Understanding the Threats of Extreme Weather
Extreme weather is changing, seemingly growing more frequent and more intense. In years past, you could anticipate certain weather events based on your location. For example, cities like St. Louis, located near the Mississippi River, were prone to experience flooding after heavy rainfall. Warm, moist air in the central United States — particularly states like Kansan and Oklahoma — often experience tornadoes during the early spring and summer months.
Weather events have grown less predictable over time. Extreme heat waves in the Northeast, setting all-time temperature records, have shown that many locations are now vulnerable to new extreme weather events;
Homes in cold climates, constant flooding danger, and those suffering through a drought can take a beating. It’s not only homes in Phoenix that are subject to triple-digit temperatures. No matter the extreme weather events that traditionally affect you, it’s important to prepare your home for new temperatures and weather phenomena. This helps fortify your home against anticipated and unanticipated weather threats.
Here are some of the common extreme weather events that affect homes each year:
- Extreme heat: Heatwaves can strain a home’s exterior and interior, particularly for homes not built to withstand high temperatures. Thermal expansion due to high temperatures can crack foundations, warp roofs, and damaged windows and doors. It can also heavily strain air conditioning units and other cooling systems.
- Extreme cold and winter storms: Cold temperatures can freeze pipes, which often burst and cause additional damage. Snow accumulation, particularly on roofs, can cause structural collapse. Freezing conditions also require heavy heating system usage, which can strain temperature control units and other electrical systems in the home.
- Flooding: Floodwater will quickly damage a home, ruining items like furniture, bedding, and vehicles. Water also damages a home’s internal systems, from plumbing to electricity. Over time, water exposure will lead to mold growth across walls, floors, and the foundation.
- Tornadoes: Tornadoes can cause blunt-force damage to a home. High winds often remove roofs, windows, vehicles, and other external elements of a home. They can also generate projectiles that could further damage your home or anyone inside.
- Hurricanes: Wind and water damage from hurricanes can make them particularly devastating. Hurricane damage often includes torn roofs, shattered windows, and mold growth.
In many cases, homes are simply not built to withstand this kind of damage. Wind, rain, or extreme temperatures will cause all sorts of damage. However, there are still steps you can take as a homeowner to limit this damage and make your home more resilient against weather-related challenges.
How to Protect Your Home
There are several important steps in protecting your home against extreme weather events. Start with proactive improvements to fortify your home.
Seal or Replace Windows
Windows are one of your first lines of defense against extreme weather. A compromised window is one of the fastest paths for extreme weather to enter your home.

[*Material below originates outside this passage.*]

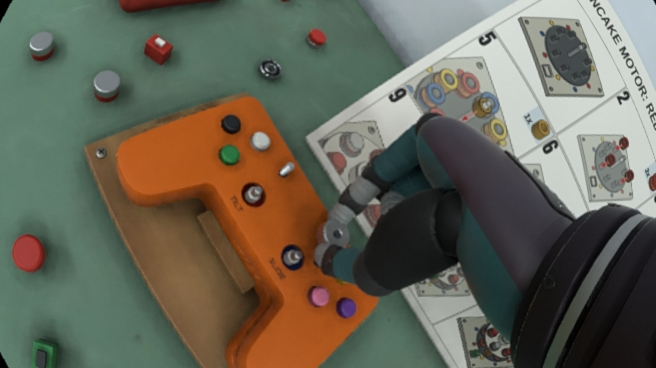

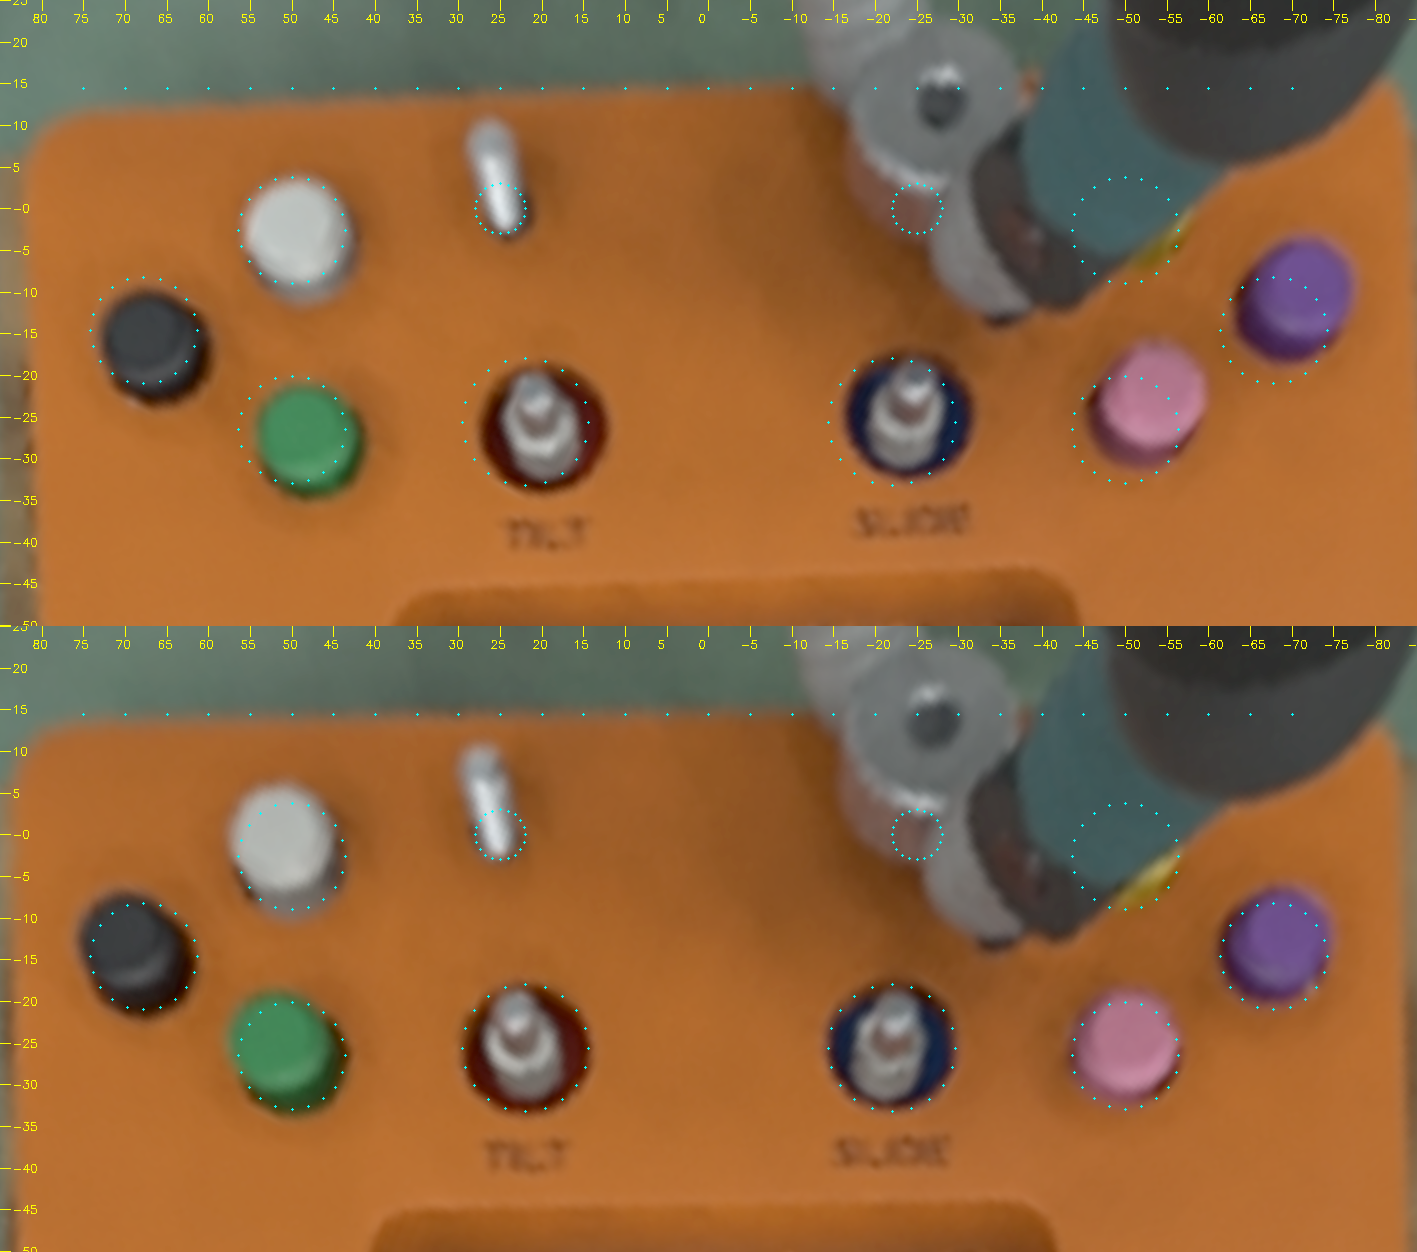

Look for signs that your windows might need some work. For example, you might need to replace your windows if you can feel a draft or see a water leak coming through them. If you have trouble opening and closing your windows — or if you see condensation building on the panes — it might also be time to replace them.
Here are some types of windows that typically perform well during extreme weather events:
- Vinyl window frames that survive years in desert elements;
- Double or triple-pane windows that improve thermal insulation;
- Fiberglass frames that reduce heat transfer.
Sealing or replacing your windows gives your home a better chance against extreme weather.
Evaluate Exterior Doors
Doors are also an important priority in your home. They protect the people and items inside from threatening weather, acting as a physical shield against the elements.
Look for clear signs that your door might need to be replaced. For example, check for noticeable drafts around your door’s frame. After rain, check to see if your door allows any water to seep inside.
It’s important to choose a door that will stand up to extreme weather. Look for doors built with protective steel or fiberglass, to minimize the chance that weather conditions reach the inside of your home.
Inspect Your Roof
The roof helps preserve the integrity of your entire property, guarding against airborne weather elements like snow and rain. It also helps trap heat inside the home, reducing pressure on heating and cooling systems.
It’s important to proactively examine your roof for any required repairs. Look for visible holes, indentations, or signs of leakage. Check for any missing or damaged shingles. Compare sides of your roof to check for any sagging or uneven surfaces. Closely examine your roof for any deterioration that might signal a need for replacement.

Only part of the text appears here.